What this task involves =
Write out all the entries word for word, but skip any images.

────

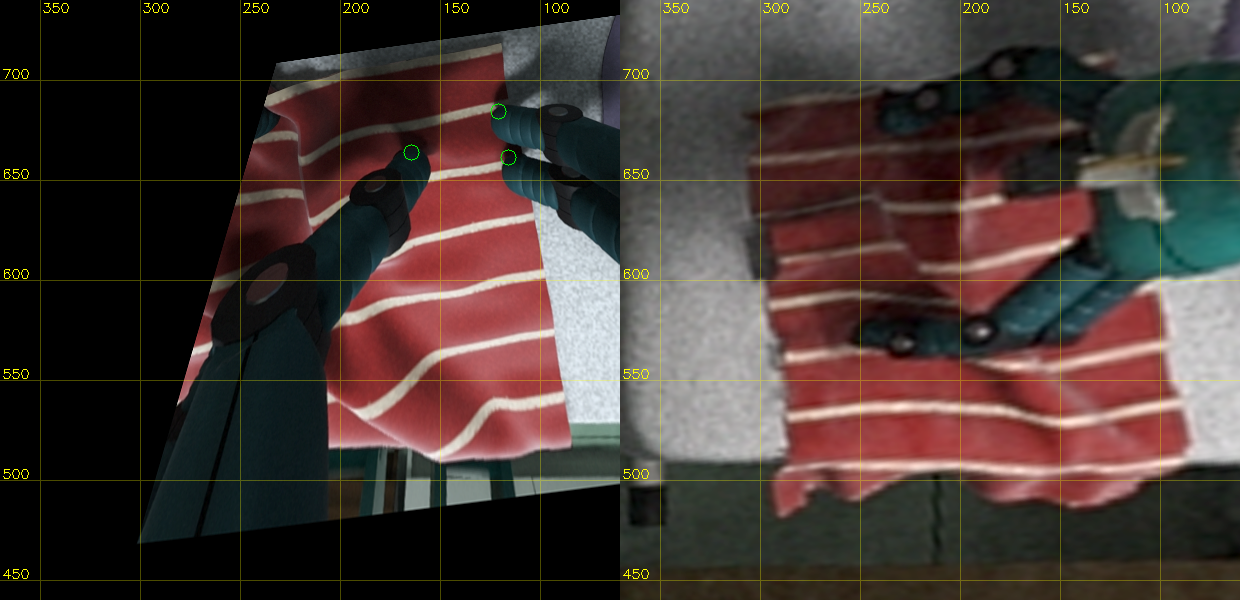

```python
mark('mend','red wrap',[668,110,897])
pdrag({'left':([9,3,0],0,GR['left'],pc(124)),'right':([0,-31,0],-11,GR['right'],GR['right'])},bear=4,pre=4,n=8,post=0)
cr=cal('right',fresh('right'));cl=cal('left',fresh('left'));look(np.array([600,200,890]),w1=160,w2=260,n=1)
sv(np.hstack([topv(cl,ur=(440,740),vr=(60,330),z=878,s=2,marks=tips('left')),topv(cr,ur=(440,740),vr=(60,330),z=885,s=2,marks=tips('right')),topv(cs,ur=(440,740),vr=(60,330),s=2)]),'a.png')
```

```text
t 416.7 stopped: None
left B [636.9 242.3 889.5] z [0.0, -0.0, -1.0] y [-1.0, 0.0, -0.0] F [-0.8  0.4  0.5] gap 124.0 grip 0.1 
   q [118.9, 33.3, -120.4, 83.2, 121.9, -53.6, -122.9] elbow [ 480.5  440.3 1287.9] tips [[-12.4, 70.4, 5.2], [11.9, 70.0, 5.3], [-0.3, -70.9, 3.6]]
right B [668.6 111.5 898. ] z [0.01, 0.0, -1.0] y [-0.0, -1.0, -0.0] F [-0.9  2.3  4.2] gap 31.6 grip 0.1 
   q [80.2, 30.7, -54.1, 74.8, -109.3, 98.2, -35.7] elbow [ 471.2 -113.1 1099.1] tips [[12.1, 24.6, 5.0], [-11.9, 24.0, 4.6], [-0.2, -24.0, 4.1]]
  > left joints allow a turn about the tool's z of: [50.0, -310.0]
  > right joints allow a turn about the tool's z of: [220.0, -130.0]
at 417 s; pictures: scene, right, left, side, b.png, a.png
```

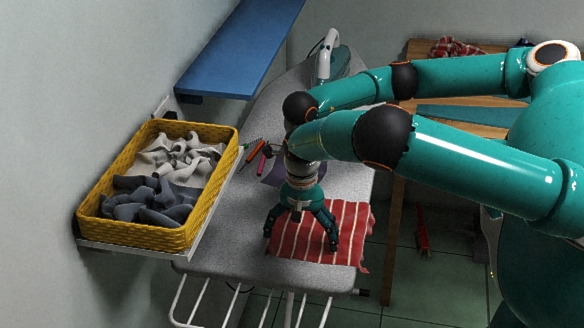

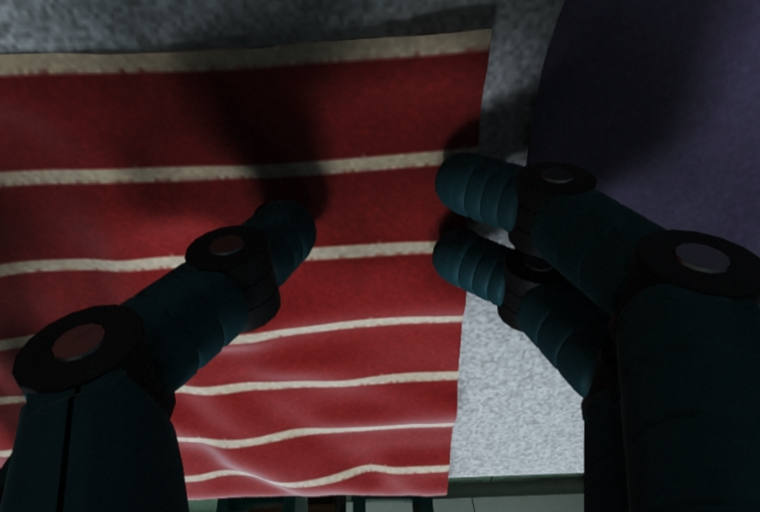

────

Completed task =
```python
mark('mend','red wrap',[668,110,897])
pdrag({'left':([9,3,0],0,GR['left'],pc(124)),'right':([0,-31,0],-11,GR['right'],GR['right'])},bear=4,pre=4,n=8,post=0)
cr=cal('right',fresh('right'));cl=cal('left',fresh('left'));look(np.array([600,200,890]),w1=160,w2=260,n=1)
sv(np.hstack([topv(cl,ur=(440,740),vr=(60,330),z=878,s=2,marks=tips('left')),topv(cr,ur=(440,740),vr=(60,330),z=885,s=2,marks=tips('right')),topv(cs,ur=(440,740),vr=(60,330),s=2)]),'a.png')
```

```text
t 416.7 stopped: None
left B [636.9 242.3 889.5] z [0.0, -0.0, -1.0] y [-1.0, 0.0, -0.0] F [-0.8  0.4  0.5] gap 124.0 grip 0.1 
   q [118.9, 33.3, -120.4, 83.2, 121.9, -53.6, -122.9] elbow [ 480.5  440.3 1287.9] tips [[-12.4, 70.4, 5.2], [11.9, 70.0, 5.3], [-0.3, -70.9, 3.6]]
right B [668.6 111.5 898. ] z [0.01, 0.0, -1.0] y [-0.0, -1.0, -0.0] F [-0.9  2.3  4.2] gap 31.6 grip 0.1 
   q [80.2, 30.7, -54.1, 74.8, -109.3, 98.2, -35.7] elbow [ 471.2 -113.1 1099.1] tips [[12.1, 24.6, 5.0], [-11.9, 24.0, 4.6], [-0.2, -24.0, 4.1]]
  > left joints allow a turn about the tool's z of: [50.0, -310.0]
  > right joints allow a turn about the tool's z of: [220.0, -130.0]
at 417 s; pictures: scene, right, left, side, b.png, a.png
```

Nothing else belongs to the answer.